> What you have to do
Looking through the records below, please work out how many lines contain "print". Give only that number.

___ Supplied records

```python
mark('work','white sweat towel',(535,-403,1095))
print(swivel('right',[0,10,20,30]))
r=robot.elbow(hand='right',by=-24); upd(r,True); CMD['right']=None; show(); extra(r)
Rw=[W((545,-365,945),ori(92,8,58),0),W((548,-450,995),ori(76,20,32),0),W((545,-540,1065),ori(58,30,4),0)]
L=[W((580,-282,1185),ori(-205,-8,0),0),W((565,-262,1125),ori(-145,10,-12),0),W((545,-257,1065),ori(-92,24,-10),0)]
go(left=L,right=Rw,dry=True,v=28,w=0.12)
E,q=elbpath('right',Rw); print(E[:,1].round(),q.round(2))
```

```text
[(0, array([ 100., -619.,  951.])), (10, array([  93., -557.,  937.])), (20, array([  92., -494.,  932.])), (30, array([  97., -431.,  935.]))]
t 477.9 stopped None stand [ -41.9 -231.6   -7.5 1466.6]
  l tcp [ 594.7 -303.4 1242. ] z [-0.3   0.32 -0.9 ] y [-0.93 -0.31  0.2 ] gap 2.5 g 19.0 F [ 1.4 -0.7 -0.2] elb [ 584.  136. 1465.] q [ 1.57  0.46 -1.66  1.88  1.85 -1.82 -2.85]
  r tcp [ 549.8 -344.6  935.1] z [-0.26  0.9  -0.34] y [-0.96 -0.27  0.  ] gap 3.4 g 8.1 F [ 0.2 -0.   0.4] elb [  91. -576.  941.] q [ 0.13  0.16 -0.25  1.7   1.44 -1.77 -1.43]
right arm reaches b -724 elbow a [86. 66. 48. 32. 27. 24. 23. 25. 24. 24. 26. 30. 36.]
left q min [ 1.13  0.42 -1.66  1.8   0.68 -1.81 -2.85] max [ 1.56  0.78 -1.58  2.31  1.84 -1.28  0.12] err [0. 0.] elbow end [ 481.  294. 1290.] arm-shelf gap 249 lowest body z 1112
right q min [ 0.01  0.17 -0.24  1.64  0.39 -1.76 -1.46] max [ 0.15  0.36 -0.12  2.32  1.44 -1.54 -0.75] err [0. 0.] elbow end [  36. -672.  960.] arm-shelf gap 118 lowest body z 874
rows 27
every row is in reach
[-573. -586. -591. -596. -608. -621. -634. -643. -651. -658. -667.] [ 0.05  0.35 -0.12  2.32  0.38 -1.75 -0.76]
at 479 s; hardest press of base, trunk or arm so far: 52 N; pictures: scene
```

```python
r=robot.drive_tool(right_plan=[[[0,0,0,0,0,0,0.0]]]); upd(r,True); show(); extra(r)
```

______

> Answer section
2